The arrangement of the board follows a pretty conventional layout with the components situated as close to the ATMEGA328 output pins as possible and so that the output connections are easily accessible (close to the edge of the board).
I've used a 90 degree pin header for the USB Serial connection so that when I connect the USB Serial and plug a USB cable into it, it doesn't topple or put too much strain on the cable or connector. Feel free to use whatever connector that you like for your own (very good) reason(s).
With the USB Serial pin header arranged in this way, I've also had to reverse the connection. This means that the USB Serial module connects upside-down on the board ... it's not a hassle, but it may upset your aesthetic sensibilities.
I have included my Fritzing design file for your use ... again, feel free to use this design however you like.
Step 2: Solder It
You'll probably notice that I have stuck a printed silk screen layer onto the top of the board. I do this for two reasons,
- I like the look of the final product and I don't have a silk screen, and
- A silk screen helps you to place the components on the board.
The way that I usually approach populating a PCB is to start with the smallest/shortest parts first. That means that I start by soldering in the resistors first, then the crystal followed by the ceramic capacitors
The 90 degree pin header was soldered in next followed by the electrolytic capacitors and the female pin block.
The next target was the 28 pin DIP socket, then the barrel jack and finally, the LM7805.

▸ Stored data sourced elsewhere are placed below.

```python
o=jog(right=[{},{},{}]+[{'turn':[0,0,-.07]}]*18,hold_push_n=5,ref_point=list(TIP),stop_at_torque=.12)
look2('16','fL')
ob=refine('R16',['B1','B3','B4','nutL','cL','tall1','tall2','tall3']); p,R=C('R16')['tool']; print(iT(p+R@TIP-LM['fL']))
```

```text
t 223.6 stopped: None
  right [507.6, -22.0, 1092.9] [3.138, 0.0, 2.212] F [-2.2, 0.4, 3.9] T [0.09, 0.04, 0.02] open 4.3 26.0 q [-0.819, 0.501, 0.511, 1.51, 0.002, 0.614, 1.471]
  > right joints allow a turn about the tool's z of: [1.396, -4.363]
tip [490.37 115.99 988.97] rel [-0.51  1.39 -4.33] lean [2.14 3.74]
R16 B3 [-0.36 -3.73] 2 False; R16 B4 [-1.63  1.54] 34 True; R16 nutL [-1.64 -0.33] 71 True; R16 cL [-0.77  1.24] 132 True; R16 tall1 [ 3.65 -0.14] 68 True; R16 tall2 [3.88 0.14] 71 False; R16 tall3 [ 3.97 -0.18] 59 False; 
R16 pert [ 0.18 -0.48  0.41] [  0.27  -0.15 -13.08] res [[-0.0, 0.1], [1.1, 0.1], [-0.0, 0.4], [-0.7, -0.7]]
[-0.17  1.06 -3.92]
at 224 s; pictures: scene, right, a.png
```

The main reason that I go from shortest to tallest in my soldering is that, with the circuit resting on a flat surface, the components don't move around while I'm soldering them. Some people use sticky tape to hold the components in place or even Plasticine ... I've tried sticky tape and it turned out to be more trouble than it was worth. I ended up with sticky crap on my components.
Step 3: Use It!
The female pin header on the I2C Master board is used to connect the board to your I2C Slave.
From left to right:
The attached Arduino sketch is adapted from The Wandering Engineer's example. As I have mentioned on the ATTiny84 I2C Slave instructable, the main difference between The Wandering Engineer's sketch and the one here, is that I am controlling 3 slaves instead of just one.
Anyway, I hope that this instructable has been helpful for you and I hope that you have been able to make your own I2C Master.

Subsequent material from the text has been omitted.